Ayer tuve uno de esos días en los que no soy capaz de levantarme de la cama, en los que lo único que me apetece hacer es colocarme en posición fetal, tomar el menor líquido posible y el mayor número de analgésicos que esté permitido, llorar a ratos y esperar a que, entre sueño y sueño, vuelva a amanecer un nuevo día. Vamos, que me vino la regla.

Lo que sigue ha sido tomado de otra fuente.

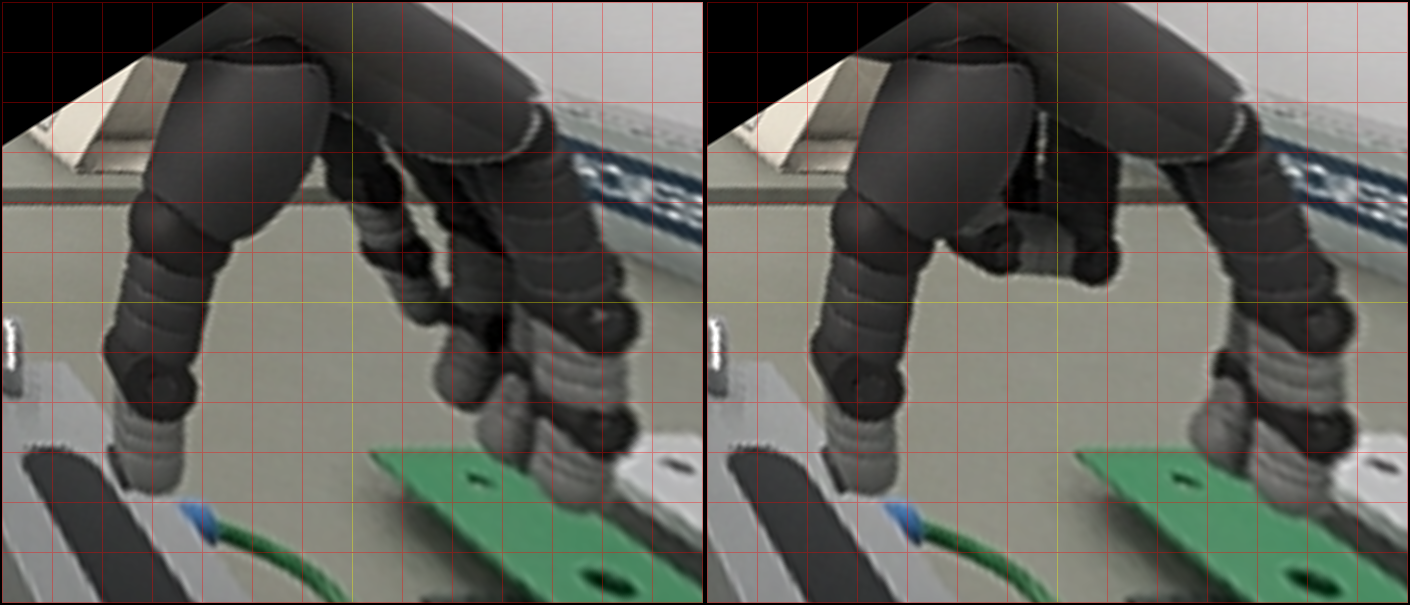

Nunca me ha dado por tener antojo de chocolate, ni siquiera me entran ganas de comer, más que nada, por no tener que arrastrarme por el suelo, de la habitación hasta la cocina. Ese esfuerzo, como mucho lo hago para llegar al salón y tirarme en el sofá a ver la televisión, que a ratos hace que me olvide del dolor. Con el buen día que hacía ayer, que apetecía pasear en calzonas y manga corta solo con ver los rayos del sol entrar por la ventana, yo estaba con el pijama de invierno, el brasero puesto a dos fuegos y con una manta arropada hasta la cabeza.
Esta situación suele darse todos los meses mínimo el primer día de menstruación, los otros depende. Ayer me decía un amigo: “Ahora tienes suerte de que puedes faltar a clases si te encuentras mal o venirte a casa si te pilla fuera el dolor, pero ¿el día que estés trabajando, qué piensas hacer?” El día que eso llegue, espero que la imagen no sea importante, porque entre los granitos que me salen por la cara, lo pálida que me pongo, lo mucho que me cuesta andar, el cansancio que me invade el cuerpo y lo reñidos que estarán los puestos de trabajo con tanta demanda… o me dan un día de baja al mes o no duro ni tres asaltos.
Supongo que alguna fórmula debe haber para llevar bien estos días. Yo, hasta que la sepa, seguiré melancólica, llorando por las esquinas, en posición fetal e hinchándome a medicinas.